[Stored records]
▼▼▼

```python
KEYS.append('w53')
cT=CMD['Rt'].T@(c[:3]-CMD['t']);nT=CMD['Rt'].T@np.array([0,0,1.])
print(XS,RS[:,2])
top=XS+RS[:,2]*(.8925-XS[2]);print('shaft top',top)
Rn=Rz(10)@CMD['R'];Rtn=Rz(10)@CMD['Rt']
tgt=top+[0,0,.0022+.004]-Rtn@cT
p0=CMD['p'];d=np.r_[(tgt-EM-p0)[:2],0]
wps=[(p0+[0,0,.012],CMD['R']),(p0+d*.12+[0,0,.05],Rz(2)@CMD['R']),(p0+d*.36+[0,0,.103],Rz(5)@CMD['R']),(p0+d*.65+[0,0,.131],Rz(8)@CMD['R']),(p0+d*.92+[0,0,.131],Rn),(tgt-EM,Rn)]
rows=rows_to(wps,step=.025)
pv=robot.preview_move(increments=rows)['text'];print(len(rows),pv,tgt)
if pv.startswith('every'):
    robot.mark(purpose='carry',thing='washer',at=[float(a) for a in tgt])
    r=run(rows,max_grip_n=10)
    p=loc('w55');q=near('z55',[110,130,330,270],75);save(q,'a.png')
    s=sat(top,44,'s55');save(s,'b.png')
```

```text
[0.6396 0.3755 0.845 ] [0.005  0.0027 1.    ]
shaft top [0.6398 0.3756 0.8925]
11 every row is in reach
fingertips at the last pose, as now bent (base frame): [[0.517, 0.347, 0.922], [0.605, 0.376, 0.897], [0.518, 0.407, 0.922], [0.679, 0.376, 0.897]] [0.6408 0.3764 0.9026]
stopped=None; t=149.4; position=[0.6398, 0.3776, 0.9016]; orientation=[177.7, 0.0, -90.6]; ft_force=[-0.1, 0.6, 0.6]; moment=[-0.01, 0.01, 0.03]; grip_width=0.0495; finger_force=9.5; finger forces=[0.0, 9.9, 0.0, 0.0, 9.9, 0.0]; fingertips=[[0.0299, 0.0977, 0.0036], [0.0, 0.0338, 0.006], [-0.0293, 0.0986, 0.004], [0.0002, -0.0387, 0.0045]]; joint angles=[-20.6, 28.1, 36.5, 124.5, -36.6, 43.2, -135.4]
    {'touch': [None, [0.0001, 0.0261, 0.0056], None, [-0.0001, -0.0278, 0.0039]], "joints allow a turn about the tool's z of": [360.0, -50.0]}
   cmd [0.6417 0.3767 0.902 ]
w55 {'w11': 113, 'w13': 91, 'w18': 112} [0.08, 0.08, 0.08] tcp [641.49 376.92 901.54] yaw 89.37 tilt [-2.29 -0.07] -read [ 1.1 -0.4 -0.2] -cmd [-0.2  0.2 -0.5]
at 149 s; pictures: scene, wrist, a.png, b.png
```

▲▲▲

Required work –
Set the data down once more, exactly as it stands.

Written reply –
```python
KEYS.append('w53')
cT=CMD['Rt'].T@(c[:3]-CMD['t']);nT=CMD['Rt'].T@np.array([0,0,1.])
print(XS,RS[:,2])
top=XS+RS[:,2]*(.8925-XS[2]);print('shaft top',top)
Rn=Rz(10)@CMD['R'];Rtn=Rz(10)@CMD['Rt']
tgt=top+[0,0,.0022+.004]-Rtn@cT
p0=CMD['p'];d=np.r_[(tgt-EM-p0)[:2],0]
wps=[(p0+[0,0,.012],CMD['R']),(p0+d*.12+[0,0,.05],Rz(2)@CMD['R']),(p0+d*.36+[0,0,.103],Rz(5)@CMD['R']),(p0+d*.65+[0,0,.131],Rz(8)@CMD['R']),(p0+d*.92+[0,0,.131],Rn),(tgt-EM,Rn)]
rows=rows_to(wps,step=.025)
pv=robot.preview_move(increments=rows)['text'];print(len(rows),pv,tgt)
if pv.startswith('every'):
    robot.mark(purpose='carry',thing='washer',at=[float(a) for a in tgt])
    r=run(rows,max_grip_n=10)
    p=loc('w55');q=near('z55',[110,130,330,270],75);save(q,'a.png')
    s=sat(top,44,'s55');save(s,'b.png')
```

```text
[0.6396 0.3755 0.845 ] [0.005  0.0027 1.    ]
shaft top [0.6398 0.3756 0.8925]
11 every row is in reach
fingertips at the last pose, as now bent (base frame): [[0.517, 0.347, 0.922], [0.605, 0.376, 0.897], [0.518, 0.407, 0.922], [0.679, 0.376, 0.897]] [0.6408 0.3764 0.9026]
stopped=None; t=149.4; position=[0.6398, 0.3776, 0.9016]; orientation=[177.7, 0.0, -90.6]; ft_force=[-0.1, 0.6, 0.6]; moment=[-0.01, 0.01, 0.03]; grip_width=0.0495; finger_force=9.5; finger forces=[0.0, 9.9, 0.0, 0.0, 9.9, 0.0]; fingertips=[[0.0299, 0.0977, 0.0036], [0.0, 0.0338, 0.006], [-0.0293, 0.0986, 0.004], [0.0002, -0.0387, 0.0045]]; joint angles=[-20.6, 28.1, 36.5, 124.5, -36.6, 43.2, -135.4]
    {'touch': [None, [0.0001, 0.0261, 0.0056], None, [-0.0001, -0.0278, 0.0039]], "joints allow a turn about the tool's z of": [360.0, -50.0]}
   cmd [0.6417 0.3767 0.902 ]
w55 {'w11': 113, 'w13': 91, 'w18': 112} [0.08, 0.08, 0.08] tcp [641.49 376.92 901.54] yaw 89.37 tilt [-2.29 -0.07] -read [ 1.1 -0.4 -0.2] -cmd [-0.2  0.2 -0.5]
at 149 s; pictures: scene, wrist, a.png, b.png
```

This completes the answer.